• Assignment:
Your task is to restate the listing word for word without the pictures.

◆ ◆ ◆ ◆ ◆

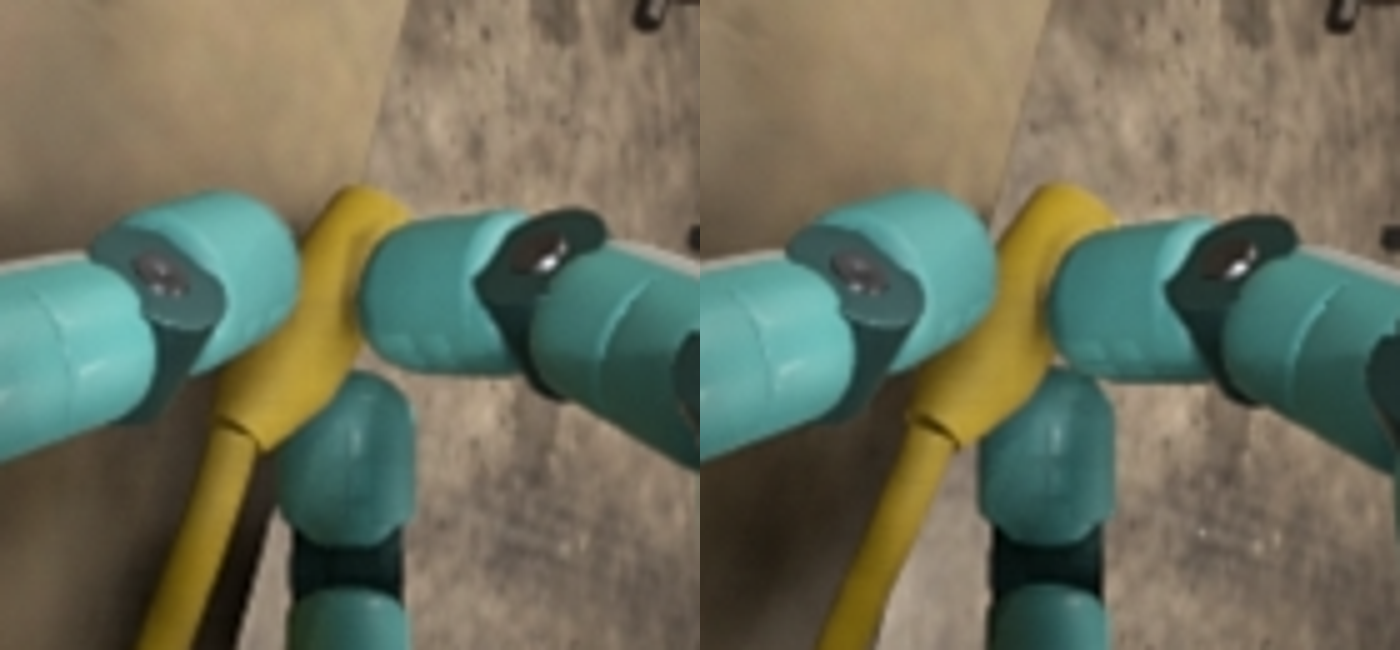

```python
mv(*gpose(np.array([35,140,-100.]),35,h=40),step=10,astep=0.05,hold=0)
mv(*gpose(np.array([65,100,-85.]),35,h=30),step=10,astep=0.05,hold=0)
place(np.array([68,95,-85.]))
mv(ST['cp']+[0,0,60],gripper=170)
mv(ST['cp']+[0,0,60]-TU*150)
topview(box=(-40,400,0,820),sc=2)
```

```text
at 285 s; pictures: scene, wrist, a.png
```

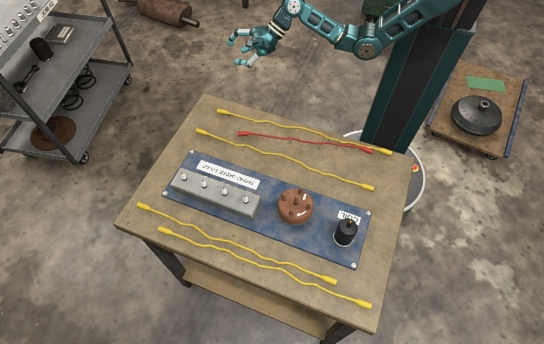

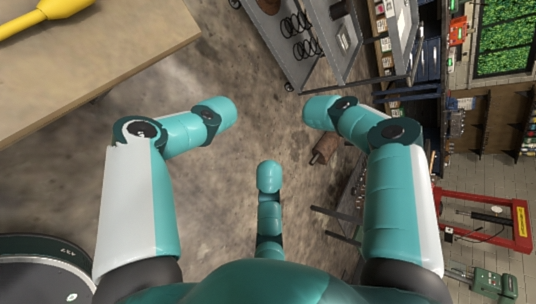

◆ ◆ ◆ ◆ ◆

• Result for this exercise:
```python
mv(*gpose(np.array([35,140,-100.]),35,h=40),step=10,astep=0.05,hold=0)
mv(*gpose(np.array([65,100,-85.]),35,h=30),step=10,astep=0.05,hold=0)
place(np.array([68,95,-85.]))
mv(ST['cp']+[0,0,60],gripper=170)
mv(ST['cp']+[0,0,60]-TU*150)
topview(box=(-40,400,0,820),sc=2)
```

```text
at 285 s; pictures: scene, wrist, a.png
```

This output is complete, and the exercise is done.